这时古澈心想,你这个人也太不负责任了,这大冷天的,把一个孩子带到这冰天雪地里,能不冷嘛,把孩子都冻死了,这便宜老爹也是坑娃的很。
古锋经过半个时辰的赶路,终于走出了大山,抵达山边一个小屋,小屋通体由木头搭成,屋子不大,很简单,屋内只有一张床,进门左侧有个简易的厨房,旁边堆放着一些简单的食材和大量的药材,虽然多,但不凌乱,右侧竟然有摆着一排高低错位的架子,上面赫然都是灵位,竟然有30个之多,牌位的旁边摆着一张床,古锋将古澈放在床上,然后对着牌位说了声:“我回来了爹、娘、灵叔、大哥、大嫂、小鸣、二哥、、、、、”然后一声婴儿啼哭将其注意力引了过来,又对着古澈说,“饿了吧,我去给你弄吃的......”。用手在古澈的脸上拨弄了两下,然后笑着走向厨房,这时古澈又沉沉的睡去。
一阵敲门声传来,只听外面喊着“古锋,我来收药材了,你在家吗?”
古锋这时放下手中的肉和菜,边开门边说,“在家的,黎叔,进来吧”。
打开门,出现的是一个精神抖擞的中年人,身材不高,40岁上下,头戴着羊皮帽子,浓眉下面,一双精明的双眼,似乎可以洞察人心,身穿深色薄袄,脚下一双普通皮靴,脸上似乎永远印着微笑。

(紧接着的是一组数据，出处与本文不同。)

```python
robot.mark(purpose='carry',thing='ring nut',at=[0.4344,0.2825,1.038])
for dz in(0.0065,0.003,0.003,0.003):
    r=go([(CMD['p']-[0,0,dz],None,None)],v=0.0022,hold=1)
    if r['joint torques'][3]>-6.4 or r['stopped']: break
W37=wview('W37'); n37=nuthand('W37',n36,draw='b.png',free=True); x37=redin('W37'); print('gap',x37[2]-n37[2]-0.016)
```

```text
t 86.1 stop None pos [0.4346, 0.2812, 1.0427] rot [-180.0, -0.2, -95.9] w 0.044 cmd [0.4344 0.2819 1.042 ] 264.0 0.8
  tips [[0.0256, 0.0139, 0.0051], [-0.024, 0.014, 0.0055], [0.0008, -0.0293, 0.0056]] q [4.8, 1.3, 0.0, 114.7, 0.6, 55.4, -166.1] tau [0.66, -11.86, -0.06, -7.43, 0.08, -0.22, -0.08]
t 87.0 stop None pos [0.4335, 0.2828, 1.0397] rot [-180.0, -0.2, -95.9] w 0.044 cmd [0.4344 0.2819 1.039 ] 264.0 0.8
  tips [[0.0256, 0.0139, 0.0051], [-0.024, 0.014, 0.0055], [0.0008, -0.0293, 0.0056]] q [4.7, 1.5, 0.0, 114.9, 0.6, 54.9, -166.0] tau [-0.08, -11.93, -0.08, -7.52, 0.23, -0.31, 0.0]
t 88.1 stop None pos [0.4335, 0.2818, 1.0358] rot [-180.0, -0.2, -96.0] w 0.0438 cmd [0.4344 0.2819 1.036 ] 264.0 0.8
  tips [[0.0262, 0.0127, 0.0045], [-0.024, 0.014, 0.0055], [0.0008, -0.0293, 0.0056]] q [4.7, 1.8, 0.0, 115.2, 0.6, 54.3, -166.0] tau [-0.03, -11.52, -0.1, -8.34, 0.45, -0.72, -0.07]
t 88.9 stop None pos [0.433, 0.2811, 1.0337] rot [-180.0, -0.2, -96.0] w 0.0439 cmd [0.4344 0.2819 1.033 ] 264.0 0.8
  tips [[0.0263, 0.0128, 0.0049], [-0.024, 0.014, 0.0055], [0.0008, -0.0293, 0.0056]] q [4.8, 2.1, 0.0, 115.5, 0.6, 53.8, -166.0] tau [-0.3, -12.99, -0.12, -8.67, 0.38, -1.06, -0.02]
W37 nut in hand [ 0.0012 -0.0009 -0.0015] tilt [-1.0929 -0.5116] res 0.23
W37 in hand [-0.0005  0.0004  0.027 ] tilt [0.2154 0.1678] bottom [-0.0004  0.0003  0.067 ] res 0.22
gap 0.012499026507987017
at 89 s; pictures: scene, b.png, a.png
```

黎叔看到一个小孩躺在床上,又看了看厨房桌上的饭菜,笑着说“哈哈,小孩子吃这个可不行,要喝奶,等下跟我一起去庄子上,凑巧东头的黎虎家也生了孩子,我带你一起找他婆娘,弄点奶水来。”
古锋拿着茶壶,边倒水边说到,“黎叔,您不说我还真不知道,这照顾孩子,我还真没经验,您可来的真是时候,您先喝点茶,这个月收的药材都在那了,这山上的雪还没化,药材也就这么多了,您看着给吧”。